Electronic Medical Record in the Service of Saving the Lives of Mothers and Children.
Introduction
There are three main problems that stand in the way of lowering maternal and infant mortality in Qinghai, as well as the rest of the region where people make less than ¥1/day –the ultra-poor catchment of China:
- Low access to medical services
- Lack of rapid intervention for care
- Low quality of medical care.
These problems have absolutely no relationship to language or culture. What they do relate to is geography – the people we are interested in helping live in places where you can’t farm, have huge mountain or desert barriers and no navigable rivers.[*] Now we are working in an ethnic Tibetan region. But we could as easily work in an ethnic Mongol, Uigyur or Kazakh region. In fact our foundation basically doesn’t care what language its beneficiaries speak, or what religion they believe in. All we care about it doing something about the dire maternal and infant mortality rates in this group.
This project seeks to work on the third of these three medical and public health problems: low quality of medical care.
But before we start we should say a word about what we mean by Electronic Medical Records (EMR) and what we don’t. EMR is a very widely utilized way of electronically storing and retrieving medical data. It conventionally has many uses. It can:
- show a doctor the medical history of the patient.
- track the performance of the doctor; that is, how the doctor contributes to the cash flow of the hospital or clinic.
- compute the cost/patient visit/time spent
- compute the profitability of the hospital/clinic as measured by procedures, internal referrals, meds prescribed, and other profit centers, etc.
What it is commonly not used for is
- improvement of the Key Performance Indicators (KPIs) of the doctors; how well their treatment results in cure
- improvement of doctors KPIs as measured by return patient visits
- improvement of doctors capacity as measured by how few medications they prescribe
- improvement of doctors’ capacity as measured by following procedures we have developed to save lives.
- Tracking epidemiological records among the ultra-poor.
For the ultra-poor there are floor-level KPIs, guaranteed lifetime employment and no patient records. For Surmang Foundation, we want to use EMR as a way of measuring and incentivizing doctors’ best practices. This is the new ground we hope to break: to incentivize doctors to achieve best practices, ceiling-level KPIs. We also believe we have something to offer the Ministry of Health: accurate epidemiological records.
The purpose of this project is the creation of an electronic medical records system using tablet devices in the ultra-poor catchment of China. The use of the system by township doctors will provide the basis for financially incentivizing their best practices, resulting in decreasing infant and maternal mortality and morbidity, communication with village providers, and creating a model epidemiological record.

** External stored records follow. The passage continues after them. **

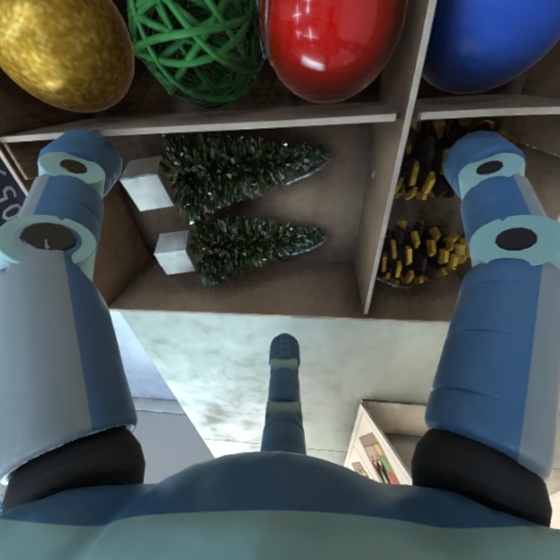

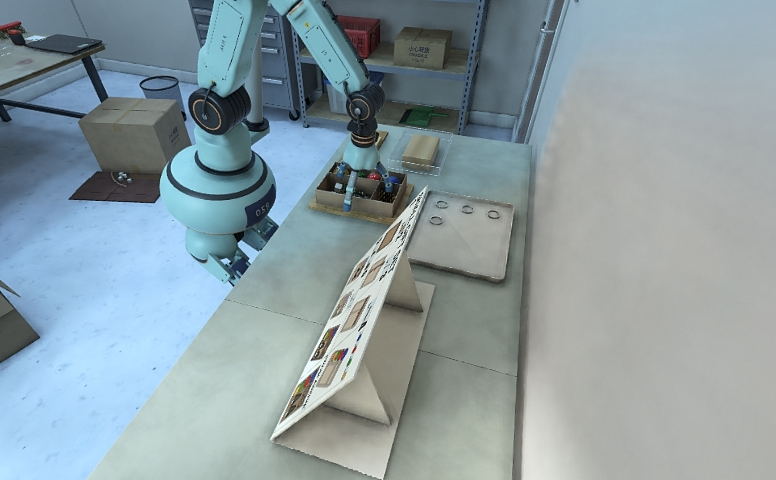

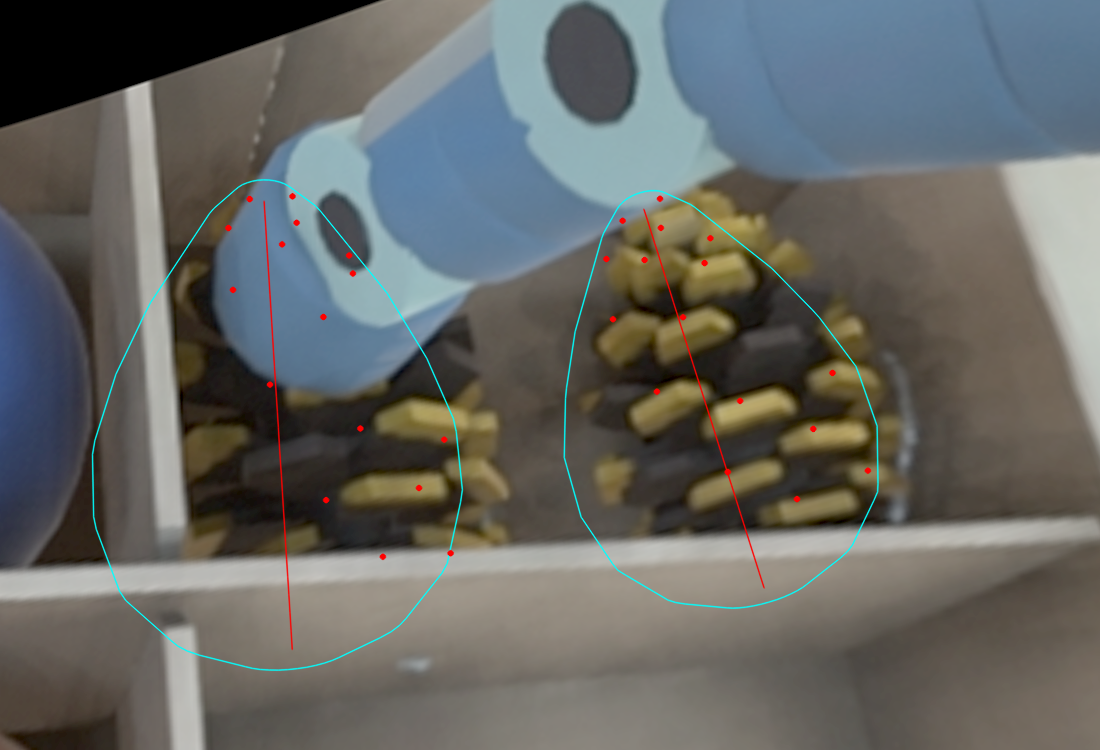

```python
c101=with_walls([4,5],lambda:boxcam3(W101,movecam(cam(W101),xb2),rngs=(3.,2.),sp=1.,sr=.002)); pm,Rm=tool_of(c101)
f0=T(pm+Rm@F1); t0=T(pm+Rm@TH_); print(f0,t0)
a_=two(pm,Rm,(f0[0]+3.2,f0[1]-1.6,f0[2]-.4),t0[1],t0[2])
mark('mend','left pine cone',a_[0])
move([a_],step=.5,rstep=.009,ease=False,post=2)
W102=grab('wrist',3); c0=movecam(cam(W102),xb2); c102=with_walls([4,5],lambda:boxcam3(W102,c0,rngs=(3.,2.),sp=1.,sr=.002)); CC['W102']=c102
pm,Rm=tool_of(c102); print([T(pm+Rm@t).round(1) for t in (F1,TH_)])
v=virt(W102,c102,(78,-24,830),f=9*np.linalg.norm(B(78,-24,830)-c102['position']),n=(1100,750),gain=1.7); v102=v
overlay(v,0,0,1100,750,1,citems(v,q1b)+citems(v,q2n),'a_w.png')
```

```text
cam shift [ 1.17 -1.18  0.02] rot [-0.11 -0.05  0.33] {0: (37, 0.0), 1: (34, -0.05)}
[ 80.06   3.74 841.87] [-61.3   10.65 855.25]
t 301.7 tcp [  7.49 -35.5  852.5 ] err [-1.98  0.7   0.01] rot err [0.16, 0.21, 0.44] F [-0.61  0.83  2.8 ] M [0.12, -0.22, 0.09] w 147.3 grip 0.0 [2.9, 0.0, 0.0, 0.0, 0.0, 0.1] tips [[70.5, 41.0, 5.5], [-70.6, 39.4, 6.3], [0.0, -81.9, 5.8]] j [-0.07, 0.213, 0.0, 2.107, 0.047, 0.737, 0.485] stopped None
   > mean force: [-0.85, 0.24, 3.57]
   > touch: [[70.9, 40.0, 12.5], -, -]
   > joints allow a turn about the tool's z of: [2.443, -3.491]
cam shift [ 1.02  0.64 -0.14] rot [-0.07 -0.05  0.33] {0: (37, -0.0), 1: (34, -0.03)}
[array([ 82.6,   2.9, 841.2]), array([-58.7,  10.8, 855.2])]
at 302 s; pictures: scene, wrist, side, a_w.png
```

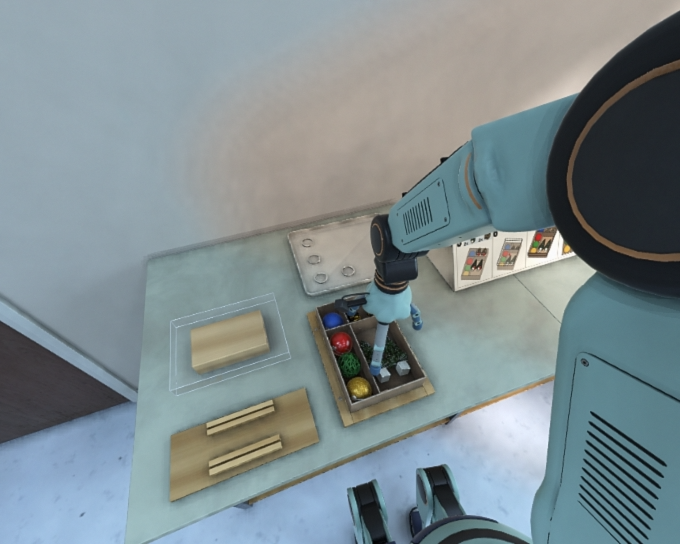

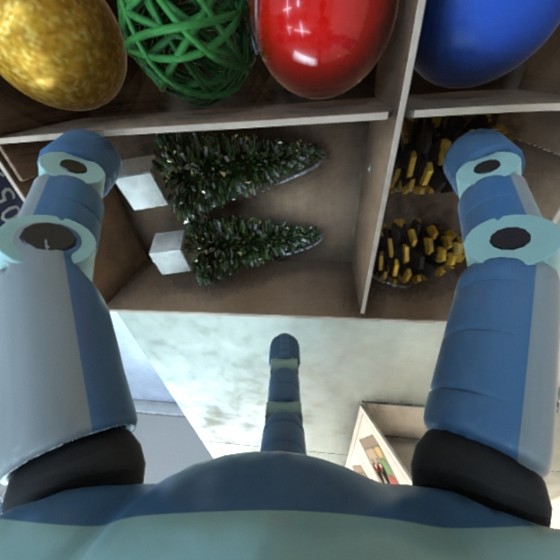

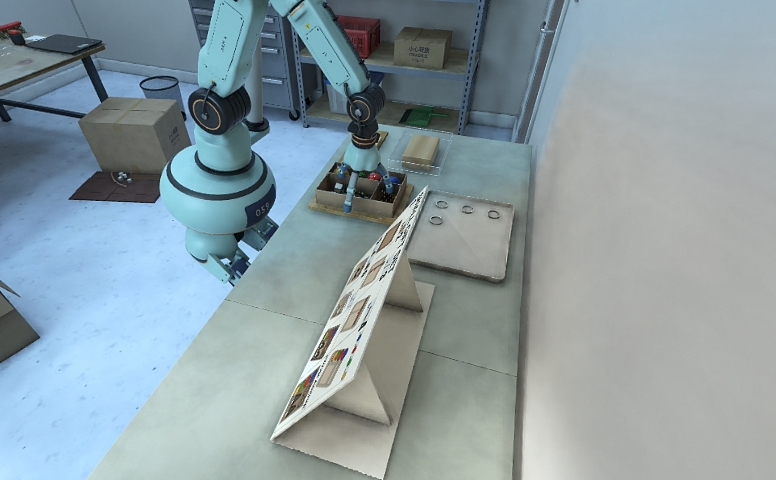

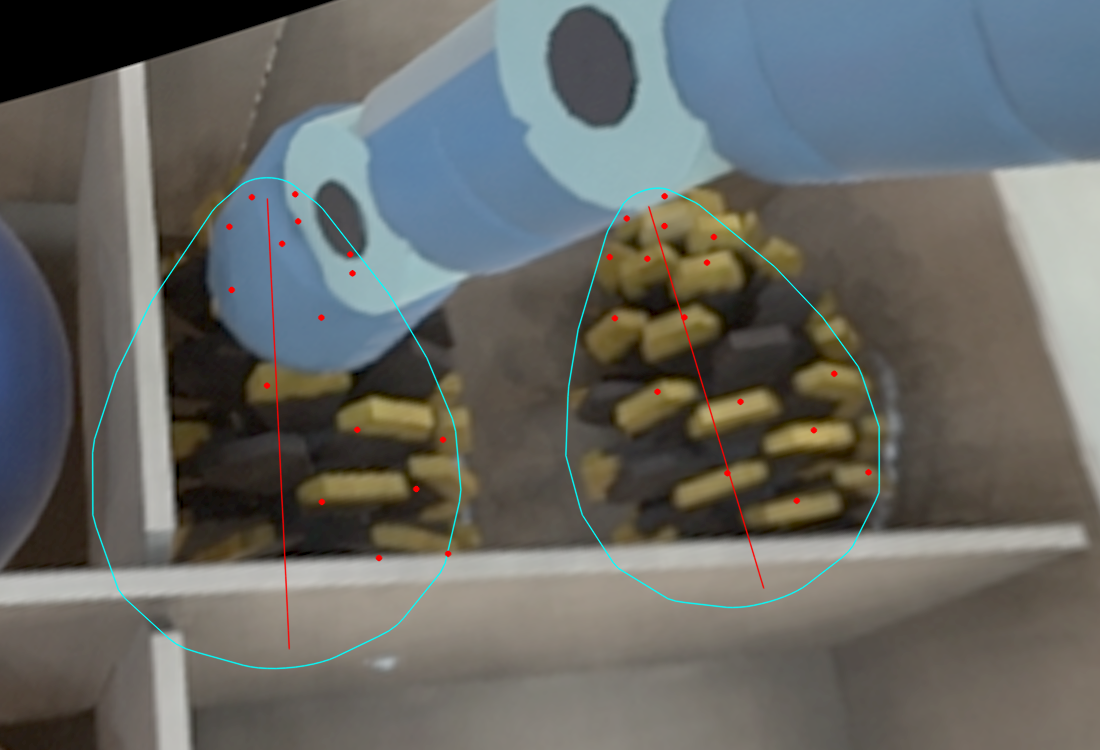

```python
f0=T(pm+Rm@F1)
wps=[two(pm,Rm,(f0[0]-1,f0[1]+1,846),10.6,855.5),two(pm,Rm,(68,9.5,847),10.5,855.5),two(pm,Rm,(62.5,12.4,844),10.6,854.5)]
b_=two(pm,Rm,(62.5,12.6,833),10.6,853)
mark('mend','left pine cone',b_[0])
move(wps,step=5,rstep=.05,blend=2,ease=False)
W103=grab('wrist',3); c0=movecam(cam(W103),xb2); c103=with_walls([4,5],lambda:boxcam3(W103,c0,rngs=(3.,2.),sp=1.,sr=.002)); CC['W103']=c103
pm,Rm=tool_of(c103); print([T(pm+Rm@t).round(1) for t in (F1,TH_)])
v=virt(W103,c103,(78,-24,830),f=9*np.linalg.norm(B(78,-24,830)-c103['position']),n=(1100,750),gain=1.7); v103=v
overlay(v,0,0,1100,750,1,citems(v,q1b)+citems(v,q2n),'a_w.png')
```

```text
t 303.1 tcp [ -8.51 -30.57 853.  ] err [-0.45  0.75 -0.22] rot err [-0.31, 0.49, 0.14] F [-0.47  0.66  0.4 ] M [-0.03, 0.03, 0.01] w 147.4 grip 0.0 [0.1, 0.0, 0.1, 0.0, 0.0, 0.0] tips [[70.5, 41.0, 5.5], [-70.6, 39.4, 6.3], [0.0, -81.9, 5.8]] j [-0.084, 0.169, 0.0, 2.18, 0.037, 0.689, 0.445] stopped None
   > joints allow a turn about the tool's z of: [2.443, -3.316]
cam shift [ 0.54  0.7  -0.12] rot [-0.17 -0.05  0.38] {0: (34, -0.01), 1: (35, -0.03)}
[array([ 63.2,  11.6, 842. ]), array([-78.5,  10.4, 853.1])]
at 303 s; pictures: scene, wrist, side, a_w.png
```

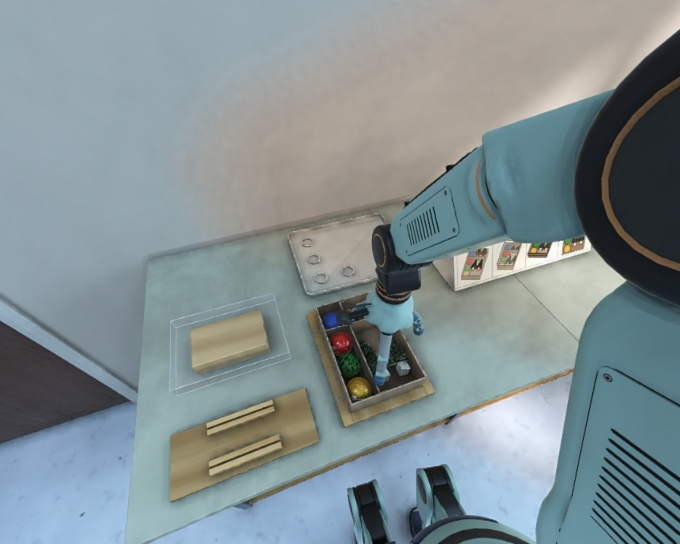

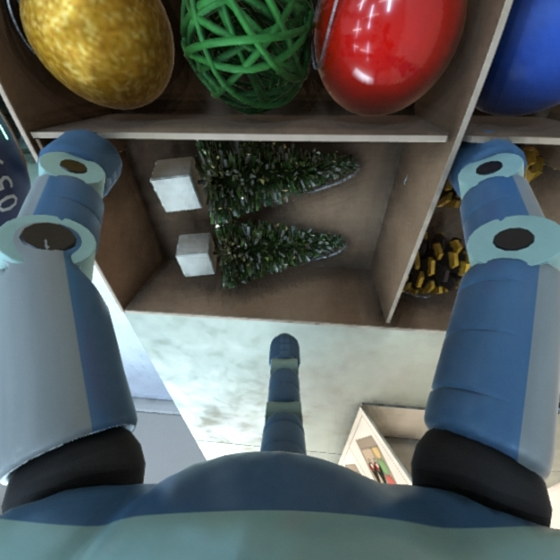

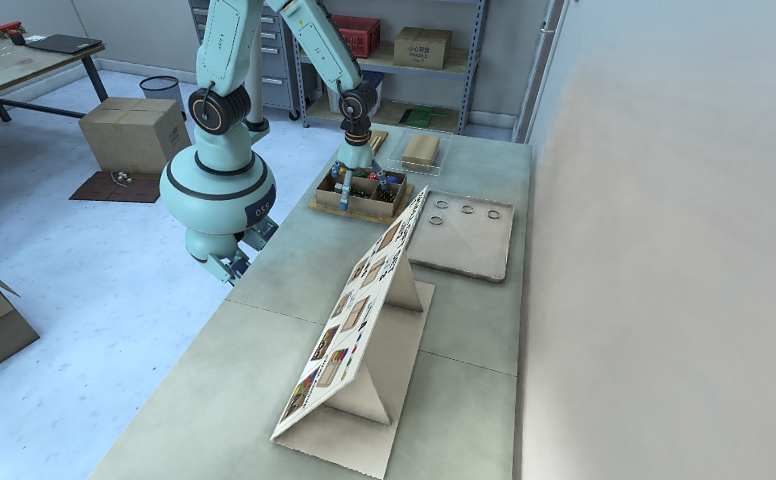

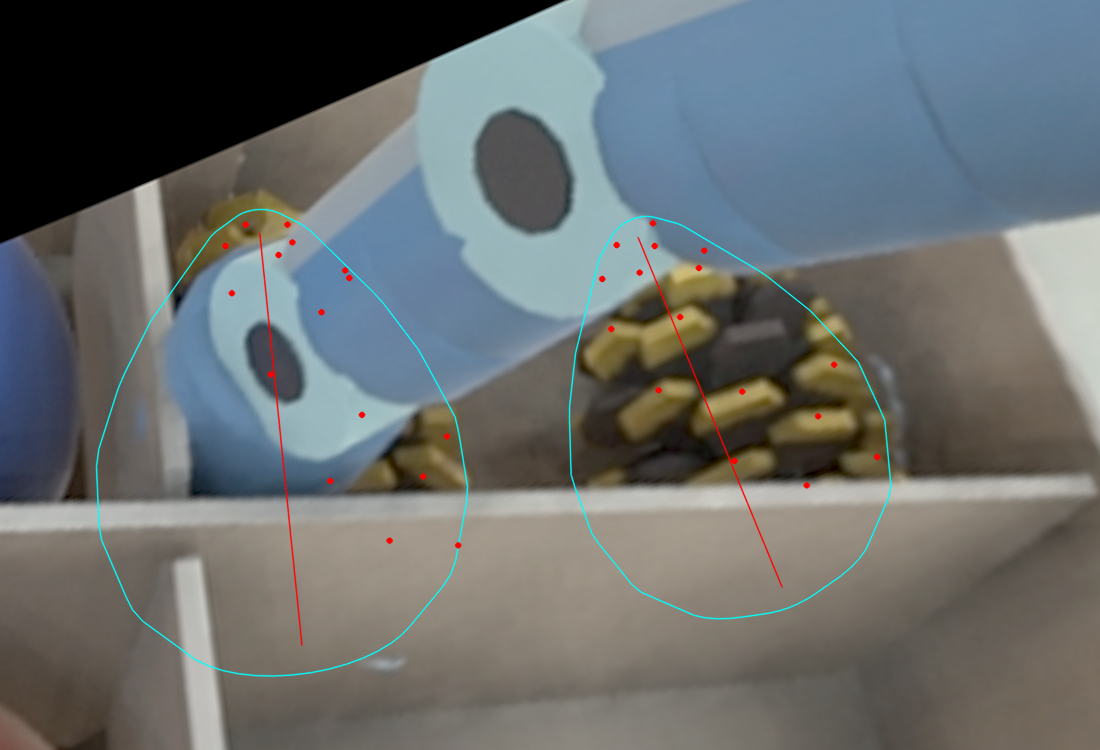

The ultra-poor catchment of China is the home of over 40 million people who have incomes of lower than US$0.25/day. It is a place of world record-high maternal and infant mortality. Most births are unattended and the quality of the health services is very poor. Hospitals don’t keep patient records and there is no aggregation of these non-existent rural records to track epidemiology. Doctors have no motivation to have best practices since they have tenured positions and are guaranteed lifetime employment.
Standard practice is to move from no records to paper patient records to electronic patient records (EMR). Our foundation’s approach has been to train selected doctors in partnered township hospitals to teach them the correct way of moving from a patient examination and automatically generating a patient record. The idea is to reward the doctors through incentives for best practices.
What is totally unconventional in this approach is the proposed use of tablet devices to not only corral the selected doctors into following the examination protocols and referrals from village doctors, but to be able to immediately upload these files and analyze the records. 3G services are available all over rural China and it is possible to store and analyze this data remotely on the cloud via various kinds of software such as Roambi.
Another aspect of this project’s unconventionality is that EMR is not used for the purpose of incentivization in China and not used at all in rural China.
Our hypothesis for this project is based on our positive experience in training doctors to follow these best practices using the procedures on paper. We want to be able to move to the next level, which combines electronic tracking of these procedures and incentivization of the desired medical outcomes. The hypothesis is that incentivized behavior will result in high KPIs for township providers in the ultra-poor catchment, and that these high KPIs will result in lower rates of disease, particularly maternal mortality and infant mortality, lower per-patient costs; doctors will be incentivized for lower use of meds, higher patient visits, greater integration and communication with village-level providers. We expect it to succeed because of past trials in residential rotations of trainers and also because we have the full cooperation with the government and because our approach is culturally sensitive.
[*] “The Geography of Poverty and Wealth,” Sachs and Mellinger, Scientific American, Sept., 2000.